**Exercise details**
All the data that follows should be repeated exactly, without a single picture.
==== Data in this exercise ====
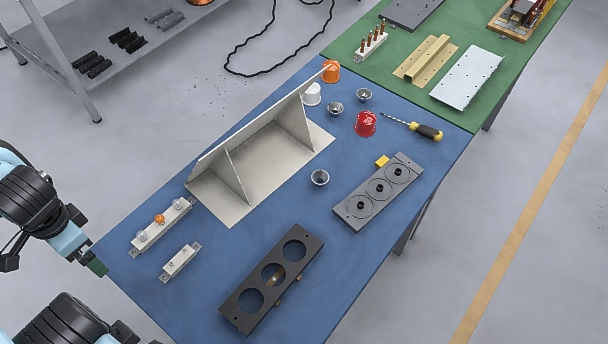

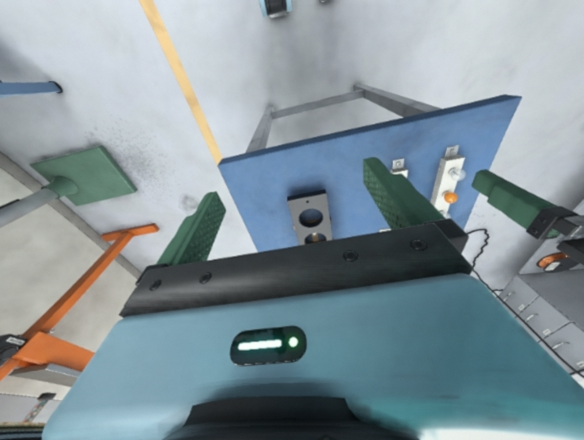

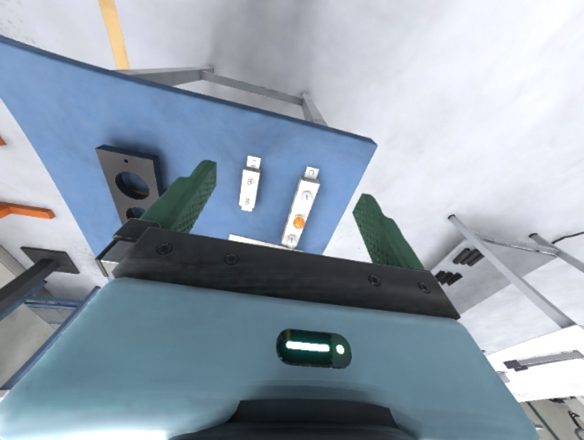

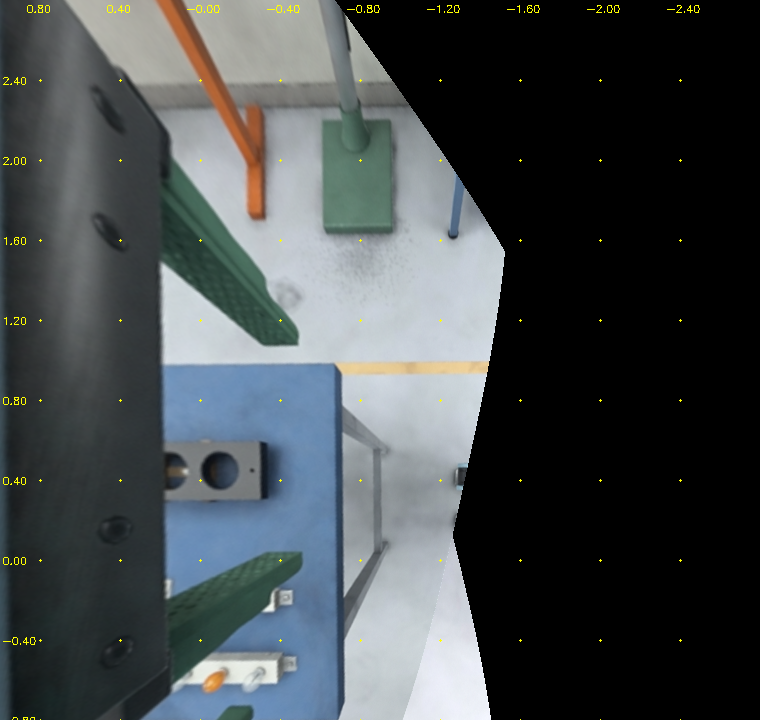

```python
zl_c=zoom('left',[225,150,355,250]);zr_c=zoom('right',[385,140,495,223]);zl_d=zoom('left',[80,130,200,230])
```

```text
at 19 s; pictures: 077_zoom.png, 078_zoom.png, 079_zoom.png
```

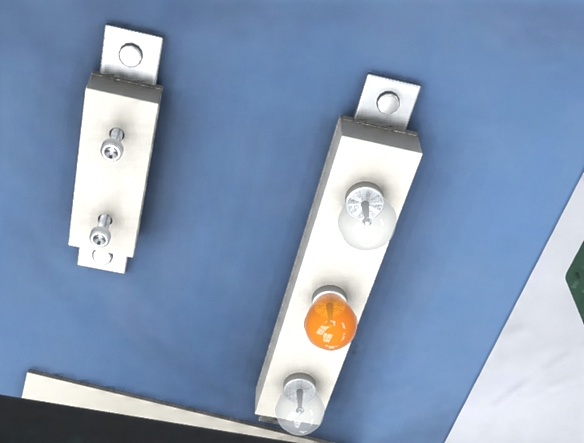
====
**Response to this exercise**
```python
zl_c=zoom('left',[225,150,355,250]);zr_c=zoom('right',[385,140,495,223]);zl_d=zoom('left',[80,130,200,230])
```

```text
at 19 s; pictures: 077_zoom.png, 078_zoom.png, 079_zoom.png
```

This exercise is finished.